Rating: ★★★★½ (4.5/5)

Some films wash over you gently; others pin you to your seat and refuse to let go until the credits roll. Mary Bronstein's "If I Had Legs I'd Kick You" belongs firmly in the latter category—a relentless, anxiety-inducing Thriller masquerading as a maternal Drama that's also somehow one of the year's most darkly funny films. Rose Byrne delivers a career-defining performance as Linda, a Montauk therapist and mother whose life systematically collapses over the course of what feels like an extended panic attack captured on film. With her daughter suffering from a mysterious illness requiring constant care, her husband absent on a months-long work assignment, a literal hole erupting through her bedroom ceiling, and her own mental health deteriorating by the hour, Linda becomes a case study in how much pressure a human being can withstand before shattering completely.
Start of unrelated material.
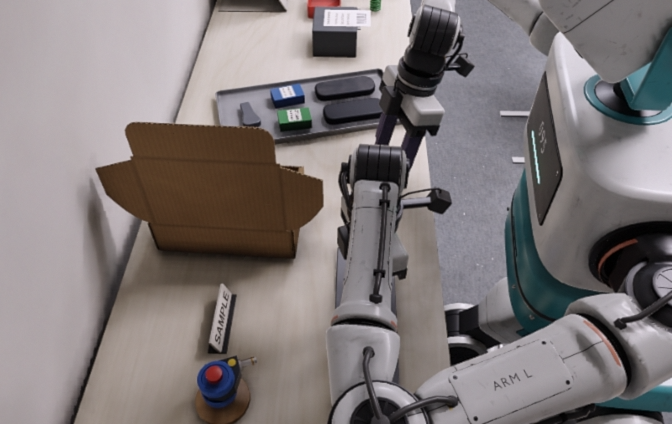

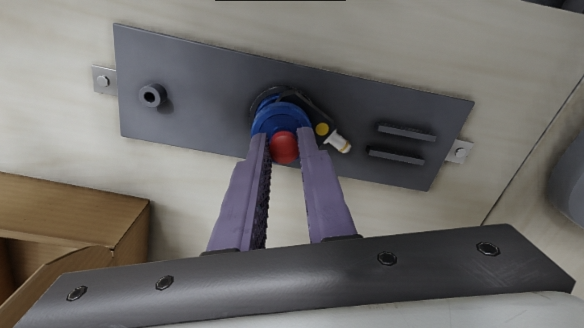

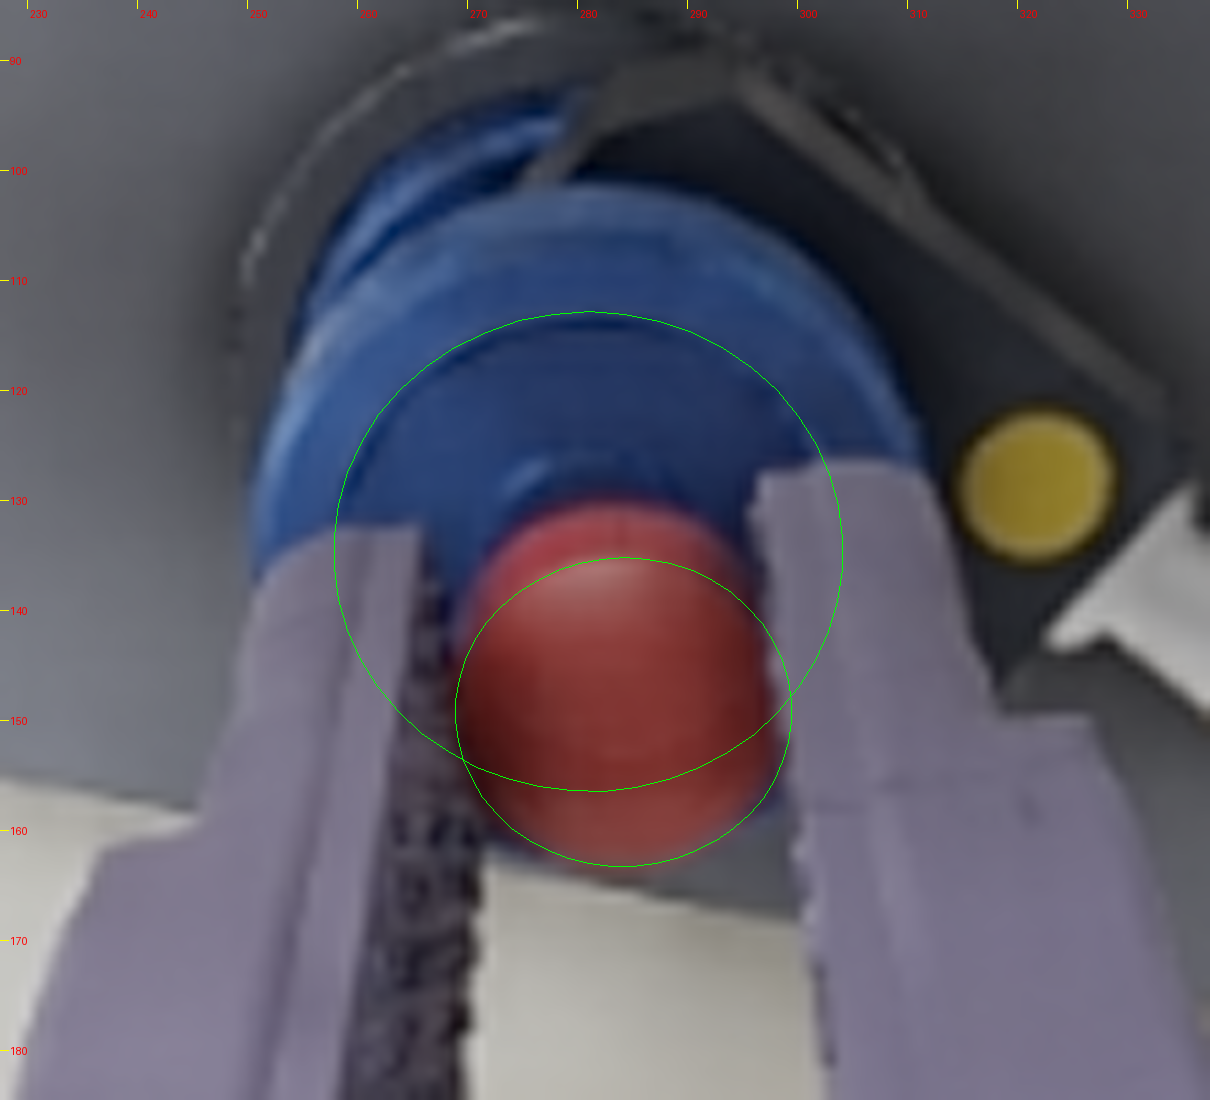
Bronstein's first feature in 17 years is a surreal, expressionistic plunge into the impossible demands of contemporary motherhood, shot with the urgent intensity of the Safdie brothers' best work and edited with jagged precision that mirrors its protagonist's fractured psyche. Distributed by A24, this 2025 Film won't be for everyone—it's too uncompromising, too willing to make its heroine unsympathetic, too insistent on denying easy catharsis. But for those willing to endure its claustrophobic intensity, it's an extraordinary achievement.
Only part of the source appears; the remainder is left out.